GNFAC Avalanche Forecast for Wed Jan 15, 2020

Not the Current Forecast

Good Morning. This is Doug Chabot with the Gallatin National Forest Avalanche Forecast on Wednesday, January 15th at 7:15 a.m. Today’s forecast is sponsored by Uphill Pursuits and Bridger Bowl. This forecast does not apply to operating ski areas.

Mountain Weather

Squalls yesterday and last night dropped 9” in the Bridger Range, 6” around Cooke City and 2-4” everywhere else. Under partly cloudy skies mountain temperatures are 0F with west to southwest wind blowing steady at 20 mph and gusting to 40 mph. Today will be mostly clear, temperatures will warm to 20F and westerly wind will remain strong and lessen tonight.

Snowpack and Avalanche Discussion

The snow that fell in the last 24 hours was low density powder that will be easily blown into slabs of wind-drifted snow that will avalanche (photo). The Bridger Range, Cooke City, and the mountains south of Big Sky to West Yellowstone received at least 20” of snow in the last week. Wind picked up this morning and will move snow throughout the day. Wind drifts cracking under your skis or sled are a warning that if you continue to push into steeper terrain you’ll likely trigger an avalanche.

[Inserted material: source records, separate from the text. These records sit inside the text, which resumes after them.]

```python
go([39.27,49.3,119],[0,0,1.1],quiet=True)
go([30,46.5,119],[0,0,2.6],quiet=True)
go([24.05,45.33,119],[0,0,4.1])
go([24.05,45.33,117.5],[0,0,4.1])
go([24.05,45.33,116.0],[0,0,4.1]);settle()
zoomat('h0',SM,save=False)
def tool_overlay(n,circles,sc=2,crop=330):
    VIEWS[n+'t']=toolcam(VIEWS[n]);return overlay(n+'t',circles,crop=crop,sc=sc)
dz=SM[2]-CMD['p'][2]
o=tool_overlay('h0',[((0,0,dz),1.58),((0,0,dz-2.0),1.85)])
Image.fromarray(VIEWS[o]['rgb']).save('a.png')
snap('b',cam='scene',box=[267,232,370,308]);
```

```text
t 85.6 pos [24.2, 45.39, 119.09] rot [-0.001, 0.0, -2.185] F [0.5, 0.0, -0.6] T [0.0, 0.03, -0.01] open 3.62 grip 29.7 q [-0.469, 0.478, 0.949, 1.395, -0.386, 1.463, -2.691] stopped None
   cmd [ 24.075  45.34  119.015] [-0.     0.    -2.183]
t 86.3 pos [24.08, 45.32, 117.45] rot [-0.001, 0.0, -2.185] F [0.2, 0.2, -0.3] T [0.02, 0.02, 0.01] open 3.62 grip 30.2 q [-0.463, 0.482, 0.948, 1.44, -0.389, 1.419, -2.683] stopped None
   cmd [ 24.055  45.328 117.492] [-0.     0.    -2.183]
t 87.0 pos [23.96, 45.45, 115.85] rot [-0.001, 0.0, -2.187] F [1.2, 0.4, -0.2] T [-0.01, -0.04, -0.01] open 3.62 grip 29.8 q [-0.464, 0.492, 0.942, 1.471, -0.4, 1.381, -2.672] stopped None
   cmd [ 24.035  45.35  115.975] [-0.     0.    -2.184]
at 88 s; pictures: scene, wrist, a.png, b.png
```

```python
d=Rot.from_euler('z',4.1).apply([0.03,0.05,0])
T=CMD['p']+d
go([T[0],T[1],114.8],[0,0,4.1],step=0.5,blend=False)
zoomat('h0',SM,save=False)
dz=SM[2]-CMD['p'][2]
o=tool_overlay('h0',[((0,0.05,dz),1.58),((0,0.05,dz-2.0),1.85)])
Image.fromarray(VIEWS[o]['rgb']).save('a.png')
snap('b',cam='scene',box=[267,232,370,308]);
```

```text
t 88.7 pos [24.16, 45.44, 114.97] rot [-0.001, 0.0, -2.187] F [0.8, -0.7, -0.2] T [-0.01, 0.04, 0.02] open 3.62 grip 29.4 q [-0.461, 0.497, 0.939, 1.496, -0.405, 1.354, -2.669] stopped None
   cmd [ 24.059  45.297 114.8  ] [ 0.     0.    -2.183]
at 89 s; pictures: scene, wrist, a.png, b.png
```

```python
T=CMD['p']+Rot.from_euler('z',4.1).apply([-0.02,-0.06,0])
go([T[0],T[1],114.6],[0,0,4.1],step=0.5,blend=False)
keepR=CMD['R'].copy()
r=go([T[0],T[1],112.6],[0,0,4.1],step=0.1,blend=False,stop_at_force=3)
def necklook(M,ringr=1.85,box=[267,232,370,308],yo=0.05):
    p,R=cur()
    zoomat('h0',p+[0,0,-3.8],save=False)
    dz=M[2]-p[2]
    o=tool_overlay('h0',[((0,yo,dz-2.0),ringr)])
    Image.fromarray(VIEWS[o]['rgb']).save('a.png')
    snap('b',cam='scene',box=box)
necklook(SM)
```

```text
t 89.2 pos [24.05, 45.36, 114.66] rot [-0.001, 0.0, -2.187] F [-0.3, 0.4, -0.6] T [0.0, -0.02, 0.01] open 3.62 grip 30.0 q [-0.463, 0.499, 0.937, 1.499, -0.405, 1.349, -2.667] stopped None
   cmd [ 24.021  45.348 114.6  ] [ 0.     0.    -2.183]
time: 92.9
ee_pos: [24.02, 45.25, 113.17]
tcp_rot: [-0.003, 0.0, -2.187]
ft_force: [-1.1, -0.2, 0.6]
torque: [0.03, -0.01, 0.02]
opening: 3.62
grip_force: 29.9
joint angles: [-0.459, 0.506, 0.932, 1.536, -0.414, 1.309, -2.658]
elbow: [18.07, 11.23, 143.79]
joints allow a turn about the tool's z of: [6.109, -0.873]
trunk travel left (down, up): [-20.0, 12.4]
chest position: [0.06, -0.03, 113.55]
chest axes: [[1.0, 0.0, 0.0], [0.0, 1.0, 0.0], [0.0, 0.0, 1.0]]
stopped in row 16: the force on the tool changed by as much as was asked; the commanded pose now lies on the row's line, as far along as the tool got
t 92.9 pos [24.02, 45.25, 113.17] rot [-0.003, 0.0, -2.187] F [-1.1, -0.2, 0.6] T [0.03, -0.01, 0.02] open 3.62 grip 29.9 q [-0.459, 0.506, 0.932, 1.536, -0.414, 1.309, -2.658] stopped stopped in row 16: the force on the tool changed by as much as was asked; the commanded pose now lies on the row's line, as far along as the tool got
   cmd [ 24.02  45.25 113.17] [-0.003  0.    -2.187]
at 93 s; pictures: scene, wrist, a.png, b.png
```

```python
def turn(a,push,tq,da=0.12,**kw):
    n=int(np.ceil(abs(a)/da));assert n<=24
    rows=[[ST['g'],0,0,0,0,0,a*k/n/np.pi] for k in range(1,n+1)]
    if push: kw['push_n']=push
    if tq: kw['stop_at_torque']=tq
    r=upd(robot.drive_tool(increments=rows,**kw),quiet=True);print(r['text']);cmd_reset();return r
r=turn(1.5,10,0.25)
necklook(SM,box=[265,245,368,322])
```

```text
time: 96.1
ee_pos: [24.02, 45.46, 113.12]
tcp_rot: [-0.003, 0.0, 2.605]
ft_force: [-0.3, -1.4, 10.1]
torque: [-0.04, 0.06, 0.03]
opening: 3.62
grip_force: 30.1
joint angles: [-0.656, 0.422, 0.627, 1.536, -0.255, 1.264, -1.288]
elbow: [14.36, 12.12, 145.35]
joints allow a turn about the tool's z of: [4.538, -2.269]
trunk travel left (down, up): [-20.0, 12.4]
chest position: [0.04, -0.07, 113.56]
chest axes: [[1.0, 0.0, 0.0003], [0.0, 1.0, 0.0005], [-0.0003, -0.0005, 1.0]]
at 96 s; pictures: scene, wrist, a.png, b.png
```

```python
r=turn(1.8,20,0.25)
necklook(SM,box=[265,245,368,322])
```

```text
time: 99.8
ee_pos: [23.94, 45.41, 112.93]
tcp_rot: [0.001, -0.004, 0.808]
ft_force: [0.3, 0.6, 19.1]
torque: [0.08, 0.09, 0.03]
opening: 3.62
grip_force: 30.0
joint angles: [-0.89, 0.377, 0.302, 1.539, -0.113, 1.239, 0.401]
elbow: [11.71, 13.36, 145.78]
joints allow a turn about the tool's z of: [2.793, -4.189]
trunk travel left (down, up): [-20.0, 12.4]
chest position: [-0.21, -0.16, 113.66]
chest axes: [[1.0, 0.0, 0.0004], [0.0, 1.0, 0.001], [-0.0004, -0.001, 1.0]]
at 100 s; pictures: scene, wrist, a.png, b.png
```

Ian and I rode into Lionhead yesterday and tested the weak layer of faceted, sugary snow at the ground. We have been worried about this for a while and I’m happy to report that this layer is getting stonger and harder to trigger (video, photo). This is a positive trend, but it poses a unique problem: overconfidence. As we find numerous slopes that are stable we might blindly and incorrectly extrapolate that onto other slopes. Mother Nature brutally corrects us when we get lazy, so keep digging and assessing. Even though stability is improving, if avalanches break near the ground they will be deep, large and deadly. Our videos from Bacon Rind, and two from Cooke City (Scotch Bonnet, Sheep Ck.), all show cautious optimism about the snowpack with an extra warning about wind-loaded slopes.

For today the danger is rated CONSIDERABLE on all wind-loaded slopes and MODERATE on all others.

The mountains around Big Sky have weak snow near the ground that can avalanche. On Sunday, I rode Buck Ridge and investigated an avalanche that broke on a wind-loaded slope (avalanche activity, video). I saw a few other slides that were similarly wind-loaded with the larger ones avalanching on sugary, faceted snow at the ground. A couple inches of snow and wind in the last 24 hours is not enough to raise the danger, but it’s not helping to lower it either. Avoid wind-loaded slopes and investigate the snow structure (dig) before playing in avalanche terrain. For today, avalanches are still possible and the danger is rated MODERATE.

The northern Gallatin Range picked up a few inches of snow with strong wind. The snowpack in this range is generally stable and our main concern is on wind-loaded slopes. Expect to find wind drifting near the ridges and in gullies. These drifts may crack as you approach them, a red flag that they may slide. Ice climbers are especially vulnerable since small slides can sweep them off cliffs. Alex shows us what to watch out for in his video from Mt. Blackmore. For today, the danger is MODERATE on all slopes with wind-drifted snow and LOW on all others.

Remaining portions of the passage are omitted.